A beginners guide to building a remote observatory

Updated: Apr 9

To the uninitiated, designing and building a remote astronomy observatory can be an expensive learning exercise or trail and error. Decades of experience, combined with some great new technology, can help smooth out the lumps and bumps and get you "on sky" with less hassle.

The process can be broken up into eight discrete chunks or steps;

  1. objective & mission planning

  2. resources, system design & shopping!

  3. build and test (off-site)

  4. documentation & labelling

  5. packaging & transportation

  6. delivery & setup

  7. integration testing & commissioning (on-site)

  8. ongoing support

The first reaction we imagine most of you are having is "whoa! that's a LONG list!", but I'd bet that those 8 steps are but a fraction of what is involved in planning and deploying the Hubble or JWST. NOT that we're suggesting that putting a telescope in outback Australia is the same thing as sending a $4B instrument to L2, but there are days when it will feel like it is, especially if you're one of the many guests we have who are based in the Americas or Europe.

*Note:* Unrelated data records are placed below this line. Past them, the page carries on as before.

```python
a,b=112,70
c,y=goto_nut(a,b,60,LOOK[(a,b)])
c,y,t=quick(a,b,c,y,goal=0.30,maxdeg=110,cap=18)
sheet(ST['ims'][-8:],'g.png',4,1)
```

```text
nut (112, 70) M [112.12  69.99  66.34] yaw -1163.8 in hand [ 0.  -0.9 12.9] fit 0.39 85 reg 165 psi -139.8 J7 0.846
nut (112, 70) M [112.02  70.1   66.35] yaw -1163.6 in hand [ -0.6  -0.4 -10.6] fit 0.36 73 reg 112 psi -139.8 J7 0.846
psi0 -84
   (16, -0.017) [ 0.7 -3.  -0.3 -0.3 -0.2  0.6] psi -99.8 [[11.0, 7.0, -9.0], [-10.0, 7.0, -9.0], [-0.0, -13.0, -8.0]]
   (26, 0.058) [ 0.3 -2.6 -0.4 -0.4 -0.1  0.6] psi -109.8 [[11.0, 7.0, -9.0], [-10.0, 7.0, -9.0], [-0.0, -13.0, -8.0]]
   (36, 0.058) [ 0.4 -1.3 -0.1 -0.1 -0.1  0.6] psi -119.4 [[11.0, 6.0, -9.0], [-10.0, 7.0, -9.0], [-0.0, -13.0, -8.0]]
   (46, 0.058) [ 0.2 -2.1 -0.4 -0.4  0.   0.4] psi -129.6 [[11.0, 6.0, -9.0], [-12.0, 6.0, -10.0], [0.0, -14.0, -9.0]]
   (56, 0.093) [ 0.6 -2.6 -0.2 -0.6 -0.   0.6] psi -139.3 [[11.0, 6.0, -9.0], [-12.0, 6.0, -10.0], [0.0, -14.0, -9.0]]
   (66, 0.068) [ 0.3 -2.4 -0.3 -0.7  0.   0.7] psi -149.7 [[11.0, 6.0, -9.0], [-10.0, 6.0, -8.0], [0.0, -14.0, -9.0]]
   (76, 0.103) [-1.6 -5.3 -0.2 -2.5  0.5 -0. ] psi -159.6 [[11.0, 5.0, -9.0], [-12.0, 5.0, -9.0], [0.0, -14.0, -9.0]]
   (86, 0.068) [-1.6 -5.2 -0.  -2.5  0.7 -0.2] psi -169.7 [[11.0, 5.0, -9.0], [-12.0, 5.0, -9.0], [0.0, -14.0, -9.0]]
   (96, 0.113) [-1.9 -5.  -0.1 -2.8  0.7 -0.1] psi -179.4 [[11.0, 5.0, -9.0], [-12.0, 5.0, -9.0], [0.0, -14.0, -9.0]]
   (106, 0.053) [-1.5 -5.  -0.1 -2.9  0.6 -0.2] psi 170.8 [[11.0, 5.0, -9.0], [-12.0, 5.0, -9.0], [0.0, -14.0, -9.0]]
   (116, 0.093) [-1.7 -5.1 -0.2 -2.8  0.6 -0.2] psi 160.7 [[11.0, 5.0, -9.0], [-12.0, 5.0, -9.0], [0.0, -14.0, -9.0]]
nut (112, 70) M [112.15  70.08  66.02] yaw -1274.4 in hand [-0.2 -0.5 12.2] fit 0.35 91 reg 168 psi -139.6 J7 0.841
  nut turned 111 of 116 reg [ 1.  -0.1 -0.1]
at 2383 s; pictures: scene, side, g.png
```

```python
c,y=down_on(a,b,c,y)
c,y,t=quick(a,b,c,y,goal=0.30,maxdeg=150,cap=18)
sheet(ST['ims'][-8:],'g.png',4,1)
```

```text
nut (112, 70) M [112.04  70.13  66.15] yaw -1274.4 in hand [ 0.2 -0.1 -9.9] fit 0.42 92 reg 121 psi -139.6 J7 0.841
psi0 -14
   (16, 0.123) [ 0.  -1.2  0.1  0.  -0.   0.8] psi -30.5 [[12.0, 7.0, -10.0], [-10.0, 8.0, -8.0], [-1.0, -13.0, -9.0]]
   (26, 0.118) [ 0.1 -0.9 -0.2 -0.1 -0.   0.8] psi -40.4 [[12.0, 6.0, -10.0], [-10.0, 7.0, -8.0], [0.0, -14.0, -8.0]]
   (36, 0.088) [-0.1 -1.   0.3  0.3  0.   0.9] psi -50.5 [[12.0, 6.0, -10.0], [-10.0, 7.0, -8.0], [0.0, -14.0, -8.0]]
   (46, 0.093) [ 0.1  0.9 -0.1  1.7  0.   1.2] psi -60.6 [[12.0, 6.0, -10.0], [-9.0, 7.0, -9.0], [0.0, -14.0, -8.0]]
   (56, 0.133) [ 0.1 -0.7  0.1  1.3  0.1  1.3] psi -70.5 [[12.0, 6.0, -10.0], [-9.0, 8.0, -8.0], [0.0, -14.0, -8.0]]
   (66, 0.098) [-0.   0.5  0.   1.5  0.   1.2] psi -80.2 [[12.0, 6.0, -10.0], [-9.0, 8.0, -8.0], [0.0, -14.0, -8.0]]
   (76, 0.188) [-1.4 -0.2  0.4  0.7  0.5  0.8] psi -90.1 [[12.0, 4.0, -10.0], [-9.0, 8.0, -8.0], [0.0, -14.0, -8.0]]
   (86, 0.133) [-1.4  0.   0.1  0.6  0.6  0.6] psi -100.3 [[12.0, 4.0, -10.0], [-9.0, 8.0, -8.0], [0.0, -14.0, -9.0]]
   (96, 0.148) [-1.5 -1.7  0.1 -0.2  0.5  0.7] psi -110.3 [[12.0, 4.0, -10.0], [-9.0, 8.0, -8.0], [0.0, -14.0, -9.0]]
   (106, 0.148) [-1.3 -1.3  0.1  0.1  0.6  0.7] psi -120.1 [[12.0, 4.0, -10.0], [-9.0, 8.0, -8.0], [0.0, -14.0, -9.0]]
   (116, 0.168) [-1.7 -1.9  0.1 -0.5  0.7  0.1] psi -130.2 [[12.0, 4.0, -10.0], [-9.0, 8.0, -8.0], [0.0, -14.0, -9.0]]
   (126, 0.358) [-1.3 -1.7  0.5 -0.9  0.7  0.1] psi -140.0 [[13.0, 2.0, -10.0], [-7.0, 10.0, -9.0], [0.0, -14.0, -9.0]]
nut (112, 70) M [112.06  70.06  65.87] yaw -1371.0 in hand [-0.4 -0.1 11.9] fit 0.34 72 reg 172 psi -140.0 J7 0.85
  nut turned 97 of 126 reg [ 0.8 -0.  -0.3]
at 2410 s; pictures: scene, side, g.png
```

Remote observatories require a different mindset to backyard or star party imaging. Unsurprisingly, there are already a great number of resources out there to help you with each of these steps and, rather than recreating them, we'll aim to summarise the critical points and provide you with links to further reading as desired.

Stop and smell the photons

The critical take away from this first article should be: slow down! Don't rush the process now hoping to get on-sky tomorrow. Done right, you'll have years of nights free to capture data, and all the planning and patience will be rewarded with great data.

More than anything else, whatever you do, don't start buying the next shiny new toy before you understand how the system as a whole needs to come together. We have shelves full of old astro bits that seemed like a great idea at the time which are doing nothing more than gathering dust, all because we didn't take the time to understand how the decisions we were making at the time would impact our broader goals.

Coming up

Our first in-depth article in the series will be, counterintuitively, on the penultimate in the above list - on-site testing and commissioning - we'll explain why then!

Until then, clear skies!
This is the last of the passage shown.